Over the last few days, with great anticipation, I consumed both The Half of It by Alice Wu and Minor Feelings by Cathy Park Hong. Whatever whatever. Witting and unwitting existence in a white-supremacist patriarchal lens, perpetuation of rape culture, clear avoidance of self-scrutiny and turning light upon ourselves in a context where light is all we have and audiences are begging for us to shine it.

Art means nothing if it merely ornaments the halls of the palaces of tyranny.

The nature of the betrayal

The response to oppression should be anger, determination, and struggle against, until we defeat it or die. Our response is too often complacence and complicity. We try to sneak through, to pass, to point to darker people and deflect our shame while doing so.

We refuse to recognize, because it is comfortable, that we can’t live without our lives; that when we sacrifice other people’s lives for our own we waste them both.

Judith Malina wrote that “Ultimately the law is enforced by the unfeeling guard punching his fellow man hard in the belly.” As East Asians, we cast ourselves as the silent observer wistfully watching this unfold, or perhaps judging it; but obviously and always we are the unfeeling guard.

But we can change; we can speak. Within each of us there is a voice that knows we are not being served by our keepers, by the machine which invents shock after shock and is grinding all our futures into dust.

If we want to stop the enormity of the forces aligned against us from devising a false hierarchy of oppression, we must train ourselves to recognize that any attack against Black or brown people, any attack against queer and trans folks, any attack against non-men, is an attack against all of us who recognize that our interests are not being served by the systems we service.

And by “us” I mean me. How often have I demanded from another Asian woman what I haven’t been brave enough to present myself — acceptance, conviction, the space to contemplate change?

Instead

We are at a rare juncture of choice now.
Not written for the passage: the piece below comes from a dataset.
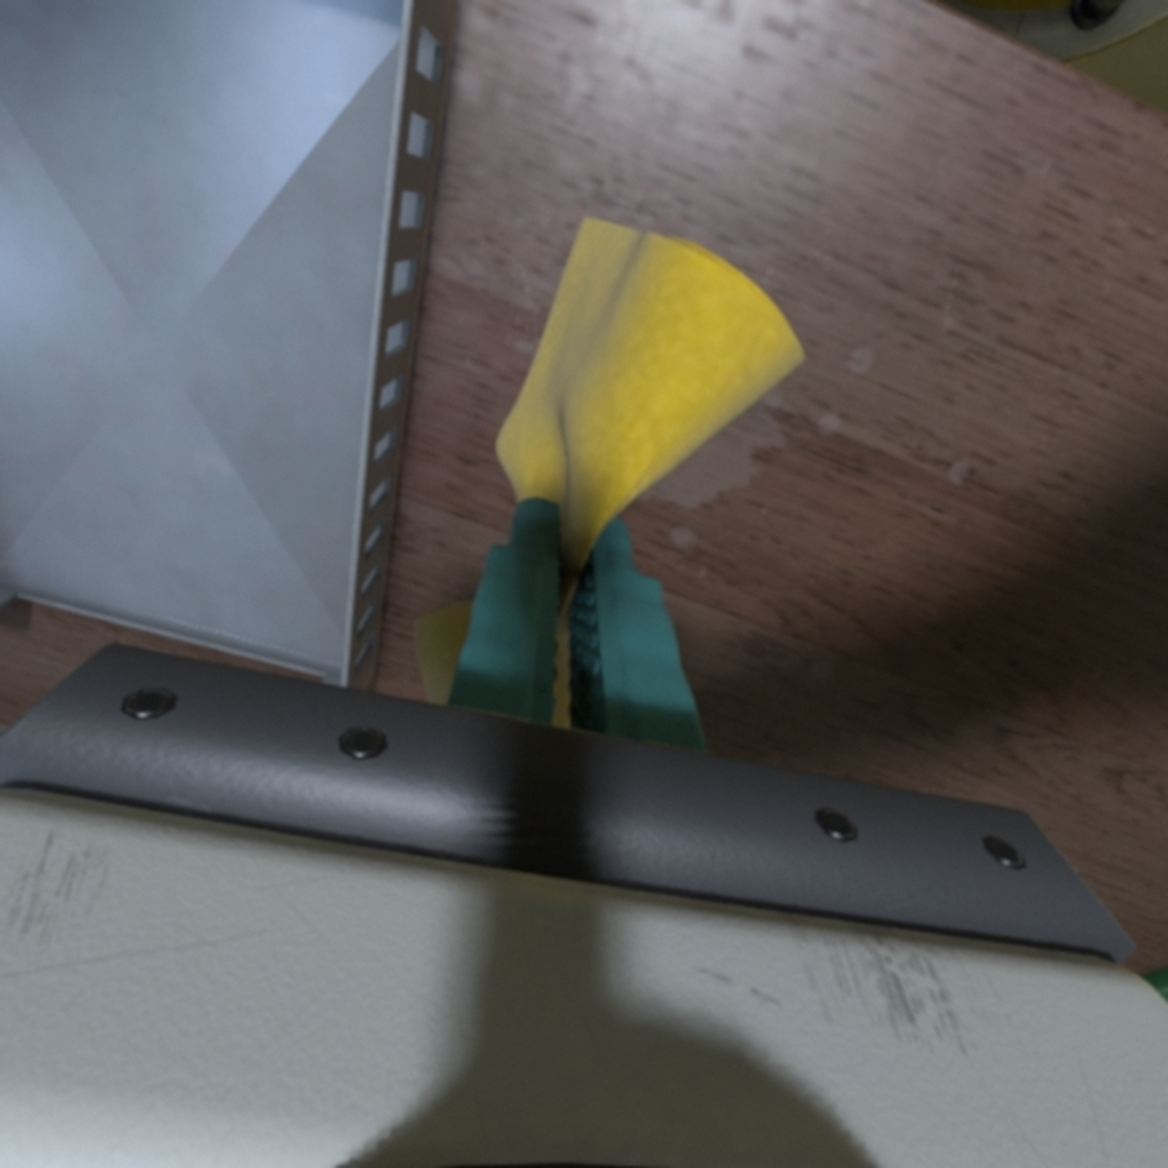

To avoid participating in shaping our future is to relinquish it. Each of us must find our role and our work, and do it.

Revolution is not amassing an arsenal and training with it. It’s doing the unromantic and tedious work of change, usually in the absence of any certainty that change is coming. It’s naming and fighting despair for ourselves and for our community. It’s recognizing and remembering who we truly are, recognizing and remembering where our real interests lie. It’s seeing that tokenism is a false sense of security fed by a myth that individual solutions are possible, that East Asians can be white. It’s fighting the self-loathing and self-destruction that the oppressor has injected into us that lives and flourishes within us until it makes us turn on ourselves and each other, makes us do our enemies’ work cheap by destroying each other.

Each of us, as writers, thinkers, beings, must live and speak those truths we know deep inside us, even when we’re afraid, for our fear is how they intend to entrap us. It will not be easy, but we have the light; we have the power to see where we are standing and move beyond it, and show our children how to move further still. We must fight for our own liberation; no one will do it for us.


To remain private with change is to self-destruct.
To go public with change is to begin
to challenge the forces of white supremacy.

To truly create is to struggle.
To truly struggle is to present
our selves our process of living learning
and unlearning the garbage of self-contempt of self-defeat
heaped at our own doorsteps. Sometimes we rein in
the blinders sometimes we see no farther
than our own skins sometimes we prick
ourselves savor the cactus of our own pains.
No despair no struggle no joy is personal.
If you begin I begin.
If you sing I sing.

The silences break
                                          the silences swell
                                                      the silences weep
and the skies once mute about our lives
thunder at our insolence our daring our strong yellow legs.

In death our bodies regress to the innocence of bones.
In love we work to live in America under our own wings.